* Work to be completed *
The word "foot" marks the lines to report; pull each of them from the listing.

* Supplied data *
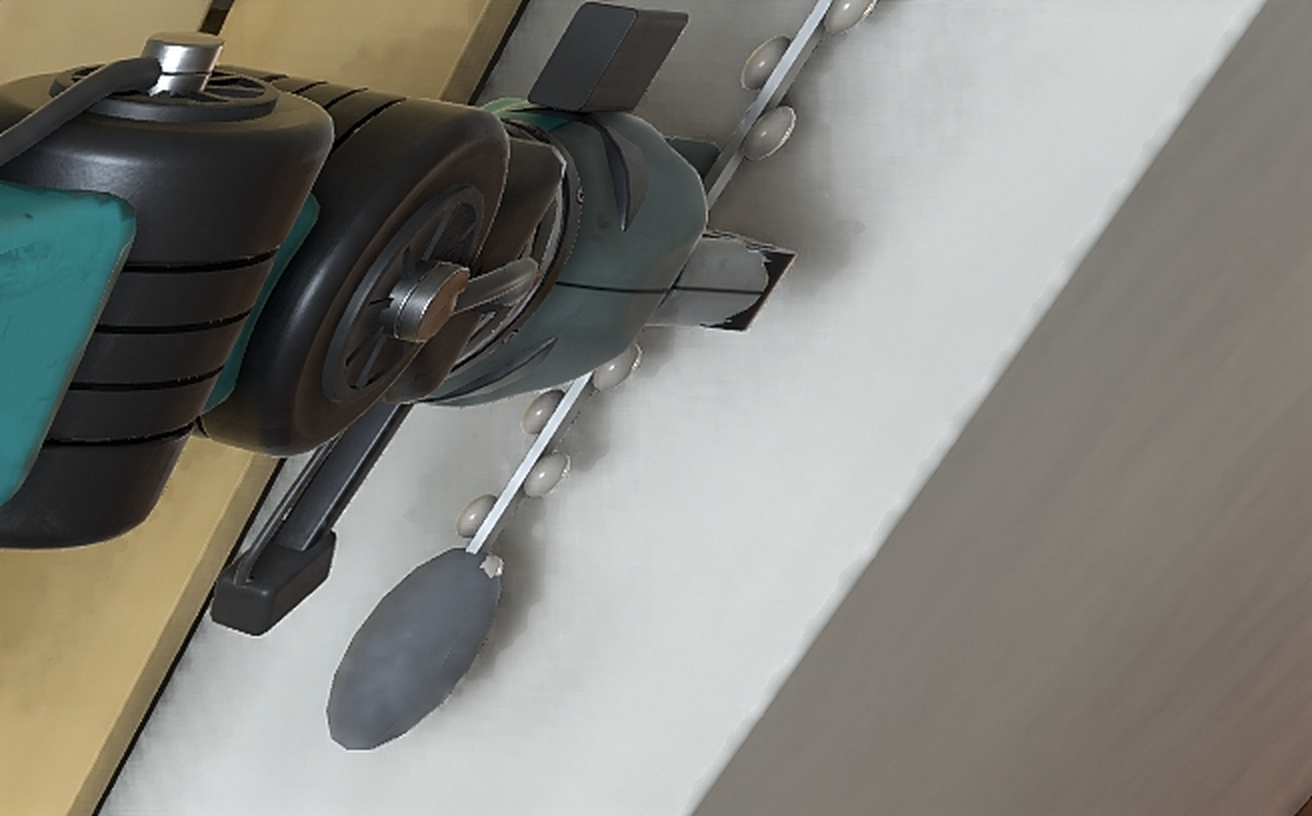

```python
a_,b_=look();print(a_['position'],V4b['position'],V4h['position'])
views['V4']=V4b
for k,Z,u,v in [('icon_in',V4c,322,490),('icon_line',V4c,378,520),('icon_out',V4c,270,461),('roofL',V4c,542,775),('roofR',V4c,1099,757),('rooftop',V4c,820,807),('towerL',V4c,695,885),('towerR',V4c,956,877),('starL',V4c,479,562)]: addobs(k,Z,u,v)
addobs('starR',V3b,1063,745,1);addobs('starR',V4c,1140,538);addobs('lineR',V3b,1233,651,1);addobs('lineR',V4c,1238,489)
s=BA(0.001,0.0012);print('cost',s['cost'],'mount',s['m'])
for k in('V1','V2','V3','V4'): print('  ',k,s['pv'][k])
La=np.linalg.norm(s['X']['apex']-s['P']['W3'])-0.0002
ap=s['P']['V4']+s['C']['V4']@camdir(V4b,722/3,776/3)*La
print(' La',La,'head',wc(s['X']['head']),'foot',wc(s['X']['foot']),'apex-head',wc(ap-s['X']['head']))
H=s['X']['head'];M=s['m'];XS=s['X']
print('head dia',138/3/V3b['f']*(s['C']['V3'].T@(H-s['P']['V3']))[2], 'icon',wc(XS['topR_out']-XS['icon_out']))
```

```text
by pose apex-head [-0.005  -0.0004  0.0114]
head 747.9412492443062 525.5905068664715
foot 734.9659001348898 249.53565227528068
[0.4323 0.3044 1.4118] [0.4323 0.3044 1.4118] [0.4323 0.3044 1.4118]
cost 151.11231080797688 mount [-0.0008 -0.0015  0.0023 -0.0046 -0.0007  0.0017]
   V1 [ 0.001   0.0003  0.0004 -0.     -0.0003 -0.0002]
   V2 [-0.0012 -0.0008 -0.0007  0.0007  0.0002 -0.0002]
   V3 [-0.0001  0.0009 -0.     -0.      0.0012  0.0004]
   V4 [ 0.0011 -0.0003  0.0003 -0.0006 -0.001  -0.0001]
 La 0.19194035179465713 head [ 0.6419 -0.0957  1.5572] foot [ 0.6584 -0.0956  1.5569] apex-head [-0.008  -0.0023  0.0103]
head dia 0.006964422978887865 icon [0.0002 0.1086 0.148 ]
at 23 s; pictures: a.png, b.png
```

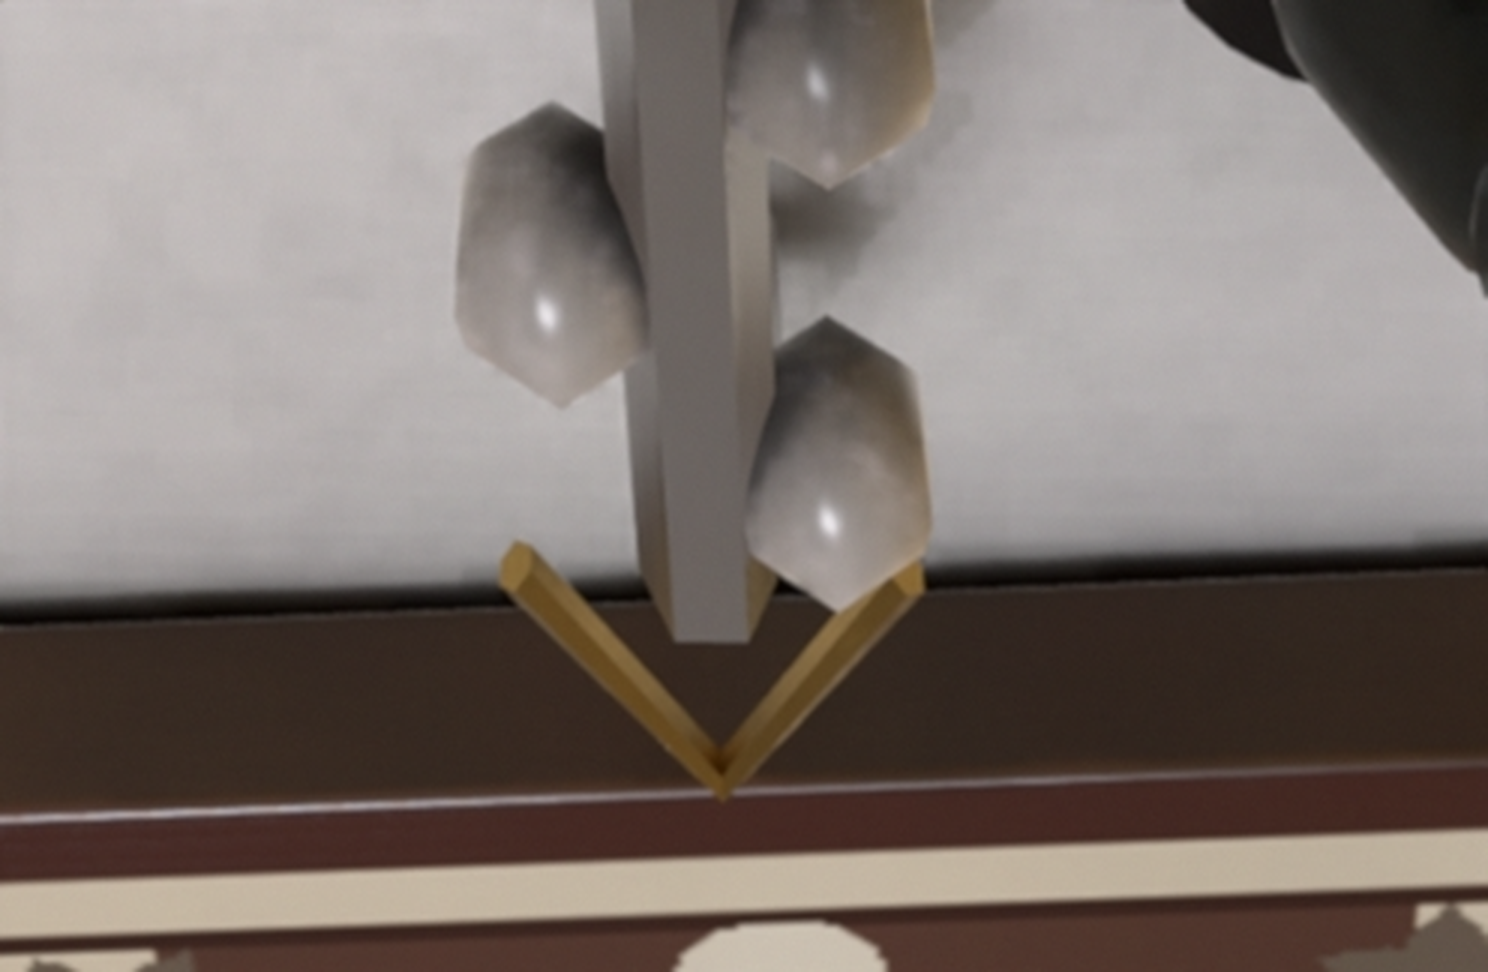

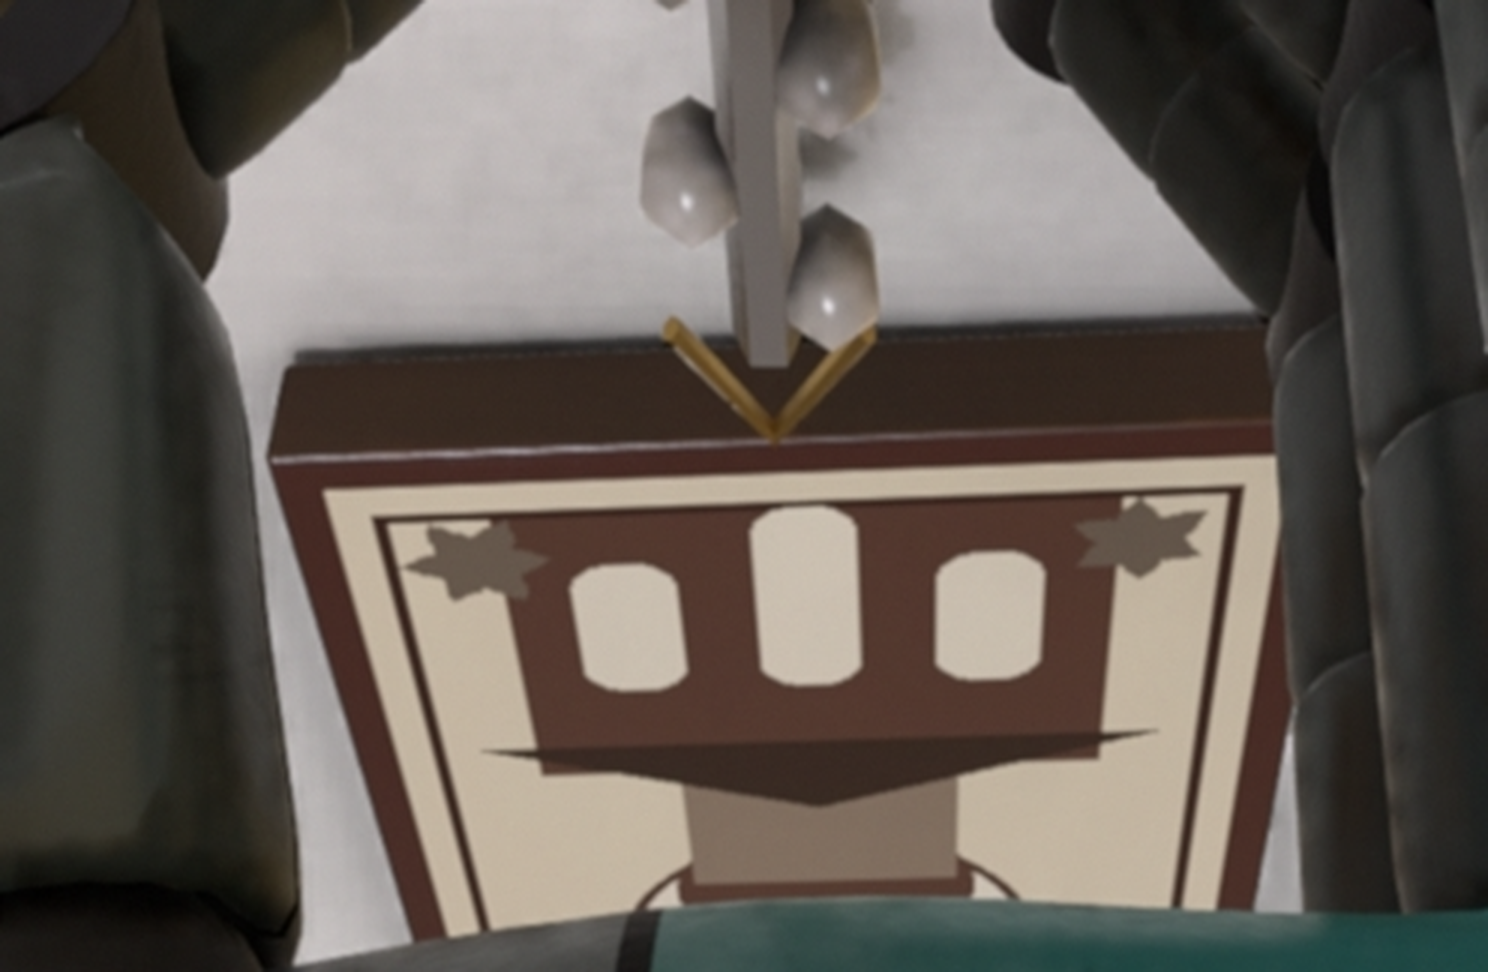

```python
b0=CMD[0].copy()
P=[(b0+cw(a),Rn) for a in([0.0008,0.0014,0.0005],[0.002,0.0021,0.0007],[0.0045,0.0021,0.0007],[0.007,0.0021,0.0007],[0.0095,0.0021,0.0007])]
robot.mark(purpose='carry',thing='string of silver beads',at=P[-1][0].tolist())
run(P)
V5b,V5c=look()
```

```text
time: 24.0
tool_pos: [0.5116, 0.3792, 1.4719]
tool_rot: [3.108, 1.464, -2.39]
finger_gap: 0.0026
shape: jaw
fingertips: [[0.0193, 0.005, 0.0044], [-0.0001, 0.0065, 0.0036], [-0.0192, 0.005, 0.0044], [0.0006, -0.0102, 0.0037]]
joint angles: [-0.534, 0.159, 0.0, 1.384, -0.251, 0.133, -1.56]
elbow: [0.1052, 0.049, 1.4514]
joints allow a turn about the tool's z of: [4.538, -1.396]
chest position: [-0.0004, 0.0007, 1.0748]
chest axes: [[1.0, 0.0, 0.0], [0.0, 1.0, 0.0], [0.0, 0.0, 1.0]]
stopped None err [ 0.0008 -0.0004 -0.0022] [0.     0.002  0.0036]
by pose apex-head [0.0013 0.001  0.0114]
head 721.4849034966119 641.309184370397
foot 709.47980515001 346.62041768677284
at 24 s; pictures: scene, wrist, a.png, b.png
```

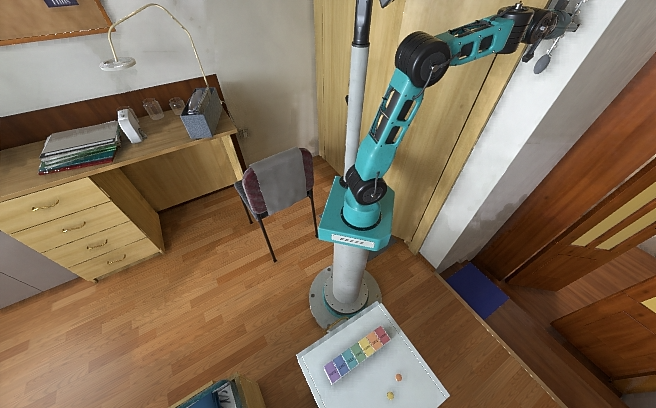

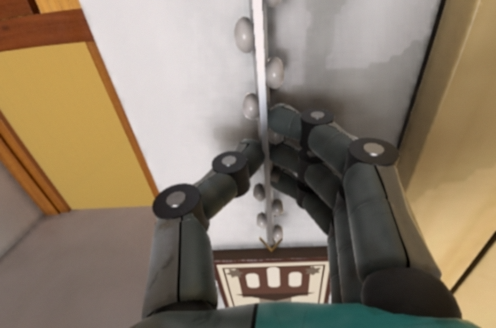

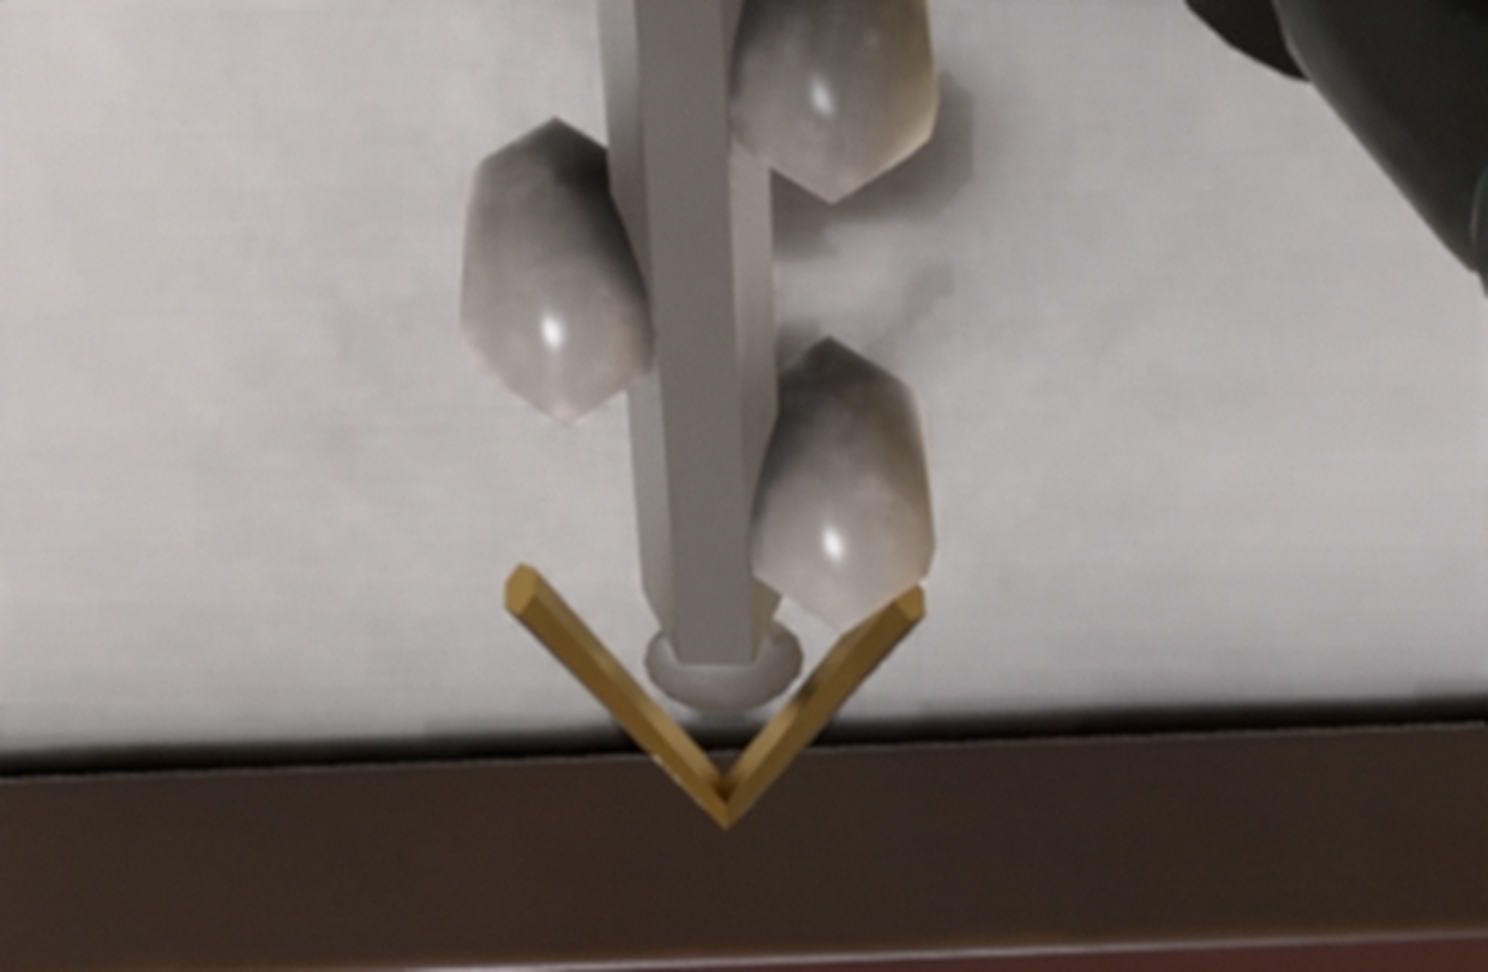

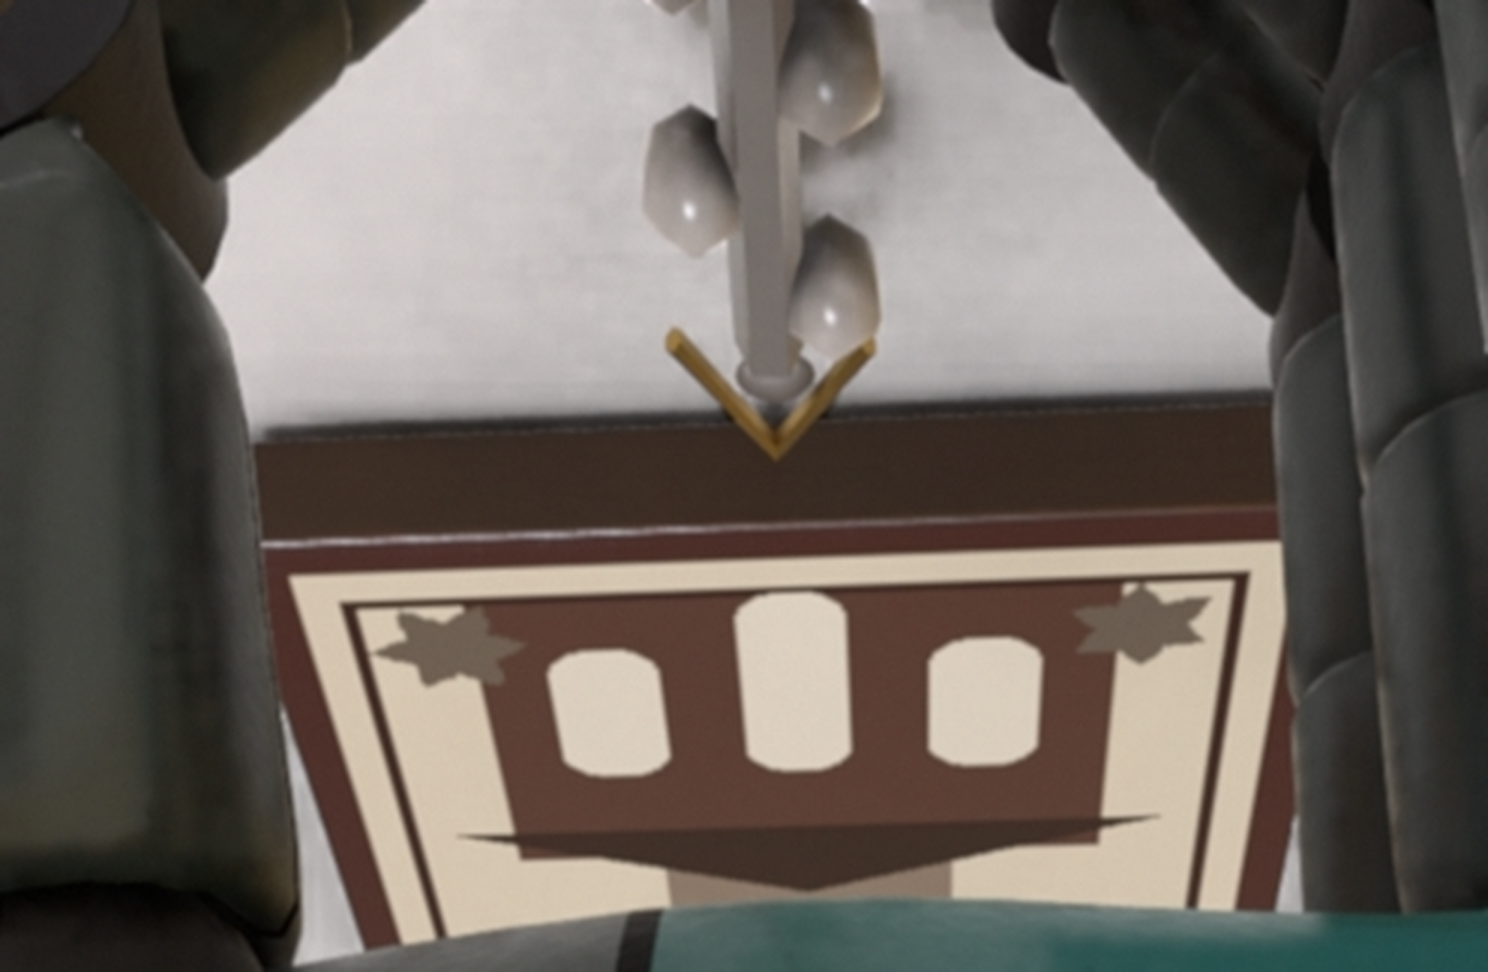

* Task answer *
print(' La',La,'head',wc(s['X']['head']),'foot',wc(s['X']['foot']),'apex-head',wc(ap-s['X']['head']))
foot 734.9659001348898 249.53565227528068
 La 0.19194035179465713 head [ 0.6419 -0.0957  1.5572] foot [ 0.6584 -0.0956  1.5569] apex-head [-0.008  -0.0023  0.0103]
foot 709.47980515001 346.62041768677284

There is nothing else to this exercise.